Clearing my throat, I grab another petal from the ground and press it between the pages of my book. “Here. Vietnamese people like to press these flowers and turn them into bookmarks.”
She immediately plucks more petals from the ground before promptly squashing them inside her book. “That’s so cool! Now I can keep these with me forever.”
“All my books have hoa phu?ng in them.” Ba would always grab a handful for me off the schoolyard when he’d pick me up. Look, this flower has a skirt, he would joke. I swallow the rising grief in my throat and, instead, try to inhale the egg coffee’s smell.
She twirls the blossoms between her fingers. “What kind of books do you like?”
Ba’s books, and my own, haven’t been touched since his passing. I almost wanted to throw them out. But instead of telling Vivi that I don’t read anymore, I decide to just pretend; it’s easier than explaining all the whys.

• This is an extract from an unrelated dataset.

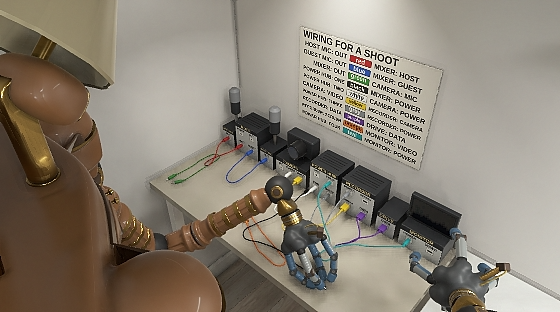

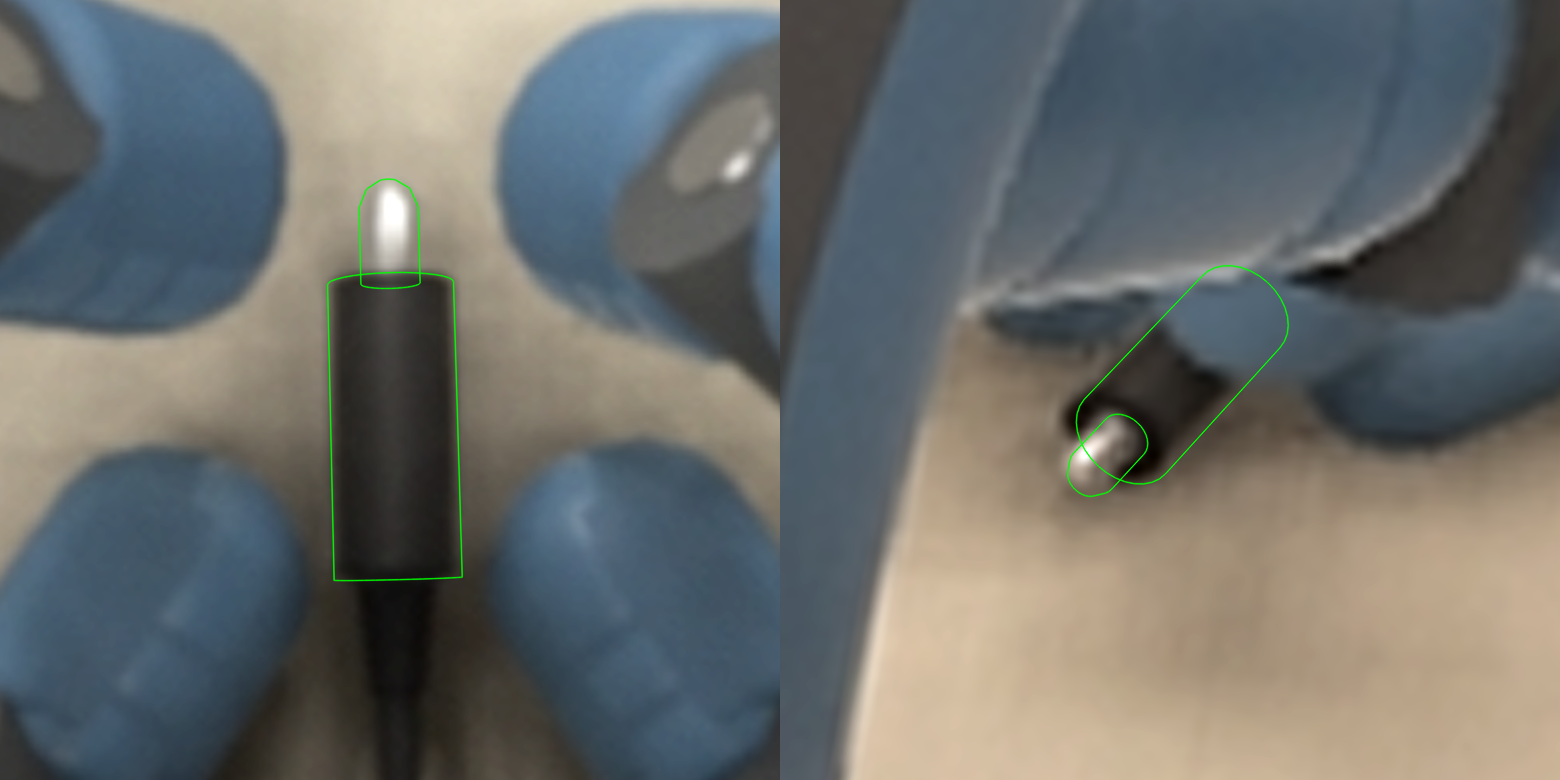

“I love stories that I can lose myself in. To escape reality and be whisked away to another world. Stories that make me root for the characters and make me feel like I’m part of something bigger than myself.”
She sighs dreamily, her round eyes sparkling at the sky. “Isn’t that the best part about books? The limitless things you can imagine in your head. All the places you could be.”
I focus on stirring my coffee, allowing the words I’ve long repressed to come out.
“I loved books because of my dad. I never even planned for A Bánh Mì for Two to happen, or to have this many followers. I needed to write a story for a class about anything, so I chose to do it about street food and asked my dad to help me. He agreed and it became our little project. For the first two years, we wrote silly things together, not caring about anyone’s opinion on the blog. Then he passed, and I kept writing, but this past year… I’ve been struggling with writer’s block.”
I’m not sure why I’m recounting my most vulnerable memories to someone I’ve just met, but Vivi should have all the details she can get about the blog to help. And it feels easy, less lonely, to talk to her. Maybe it’s because I don’t know her, and she doesn’t know me.
“I’m sorry about your dad.”
The same words everyone keeps telling me. What are they sorry for? What’s Vivi sorry for? She wasn’t there. We’re just two lives colliding, dominoes cascading into place. And now I’m participating in a project with a stranger, with fleeting hope in my chest that somehow we’ll win. That I can overcome this writer’s block, and that Má will say, I’m proud.
She continues before I can speak. “I can feel the heart behind your words. How A Bánh Mì for Two is more than just a blog, and how much it means to you.”
Unlike other people, she doesn’t linger in her pity for me. She just… moves on. She doesn’t pry into how I’m feeling or how I’m doing. It feels nice. Like I don’t need to cut myself open and show her all the emotions stored within me.
Instead of wanting to shrink under the weight of her gaze, I feel myself basking in it, almost wanting more.
“I read the blog posts ‘Recipes for a Big Dinner’ and ‘Places to Eat with a Huge Family’ and daydreamed about being in Sài Gòn, sharing meals with my mom and dad. I’m sure, wherever your dad is, that he would be proud to know you’re entering this contest.”
Would he?
“Thank you.” My chest feels light, and I smile back at her. It’s impressive she can recite my blog posts back to me.